Was it necessary to make the left bank this ugly? Where the old photos show the mills, a brand new garden extends today, with trees still fragile and without shadow, cluttered with giant amphorae. They have also installed here the basis of the cable cars flying up to the fortress on the other bank above the river and the quarter of the baths. In this new Maidan, so nice, so clean, it is impossible to distinguish the old from the new, the true from the false, the original from the copy. The buildings are empty, and only the facades, as so many mirages of a vanished world that we would like to resurrect, watch the tourists and the school children passing in their small suspended cabins.



But above the Maidan, behind the Turkish baths and the small Shiite mosque, towards the botanical garden, they are renovating, rebuilding, restoring – even if the places are still only sparsely populated. They have already recreated the canals that criss-crossed the neighborhood of the baths, they opened a beautiful esplanade in a gorge until recently closed, at the foot of strange houses clinging to the rock as wicker nests, so that one can again reach a cascade of fresh water a few steps from the old town.



Elsewhere in the city, in the European quarters more to the west, there are those facades which play on the memory and copy other decorations: church decorations, Persian decorations, Italian decorations. This is an old tradition in Tbilisi. Even the Stalinist buildings of the city reached back to the local Italianate architecture of an oversized classicism, fashionable in Moscow or Petersburg a century earlier. In the former German neighborhood, in Alexanderdorf, with straight and sleepy streets, they built in the early 1950s the buildings of prestige in the Marjanishvili Square, on the place of a Lutheran church – the Germans having all been deported or shot fifteen years earlier. A bit north of the square, however, they preserved the “Jesuit style” Georgian Catholic church, as well as the Russian Orthodox church with its blue bulbs and miraculous tomb, to which the faithful flock.
And the modern architects, in turn, repeat the same principle, and reproduce the same decorations which mimic the earlier decorations, those early 1900s facades which imitate the Renaissance palaces.

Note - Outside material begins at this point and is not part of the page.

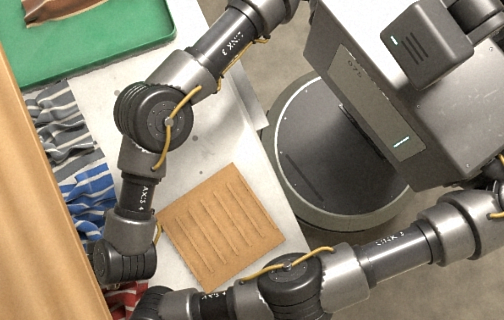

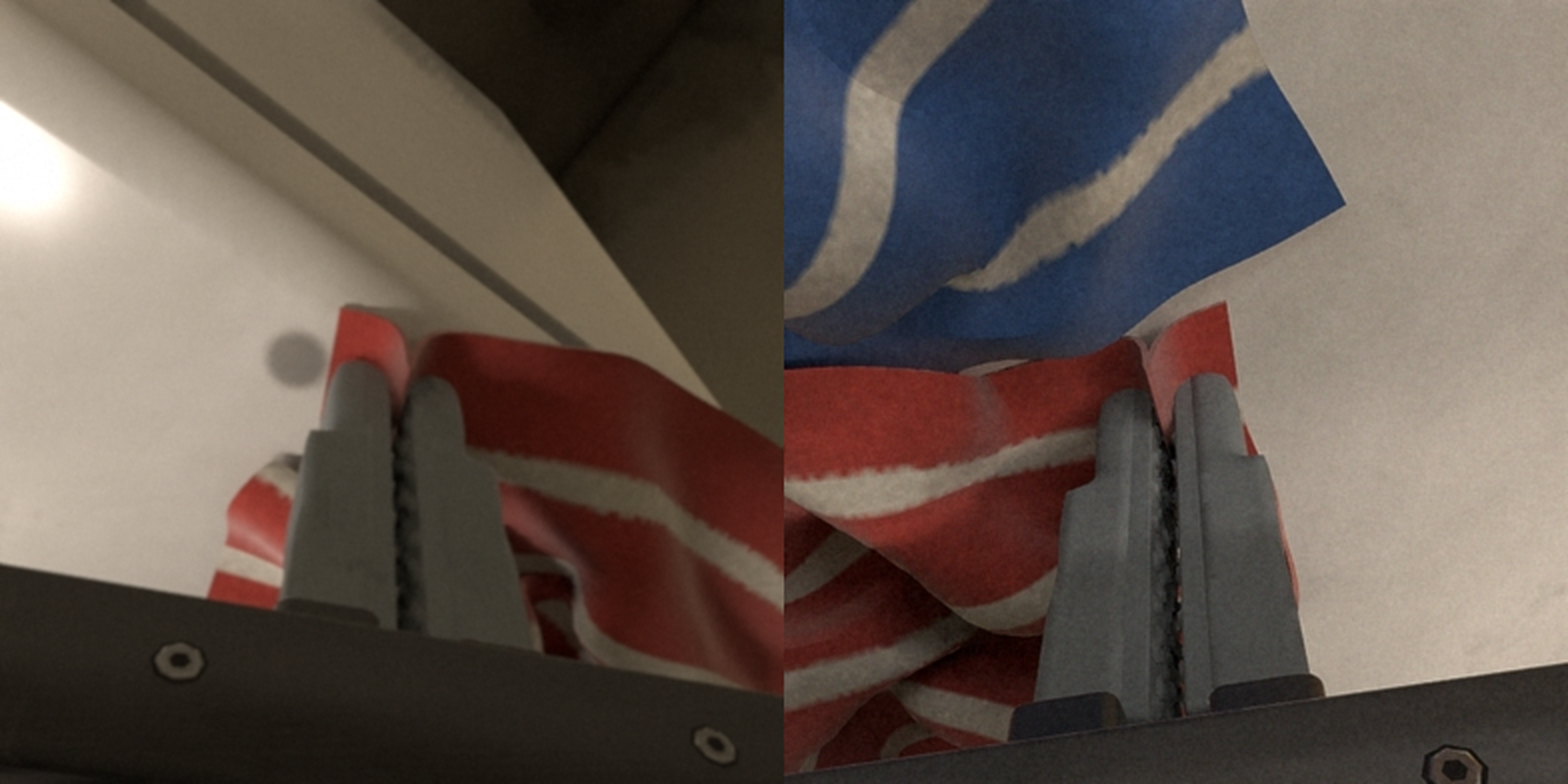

They add stucco, swell up the facades, stack up turrets, extend triumphal gates. It is sometimes difficult to tell the old – not that old – buildings from these new ones with fake but gorgeous facades, dark windows and still empty apartments.
The whole is a disturbing blend of beauty, insolence and emptiness. But at night, in the yellow light of the street lamps, after the streets become deserted and the public of the theaters has gone, the facades take on the golden appearance of an huge stage decoration, stretching to the dark mountains at the horizon, and then the city can be proud of its refound elegance.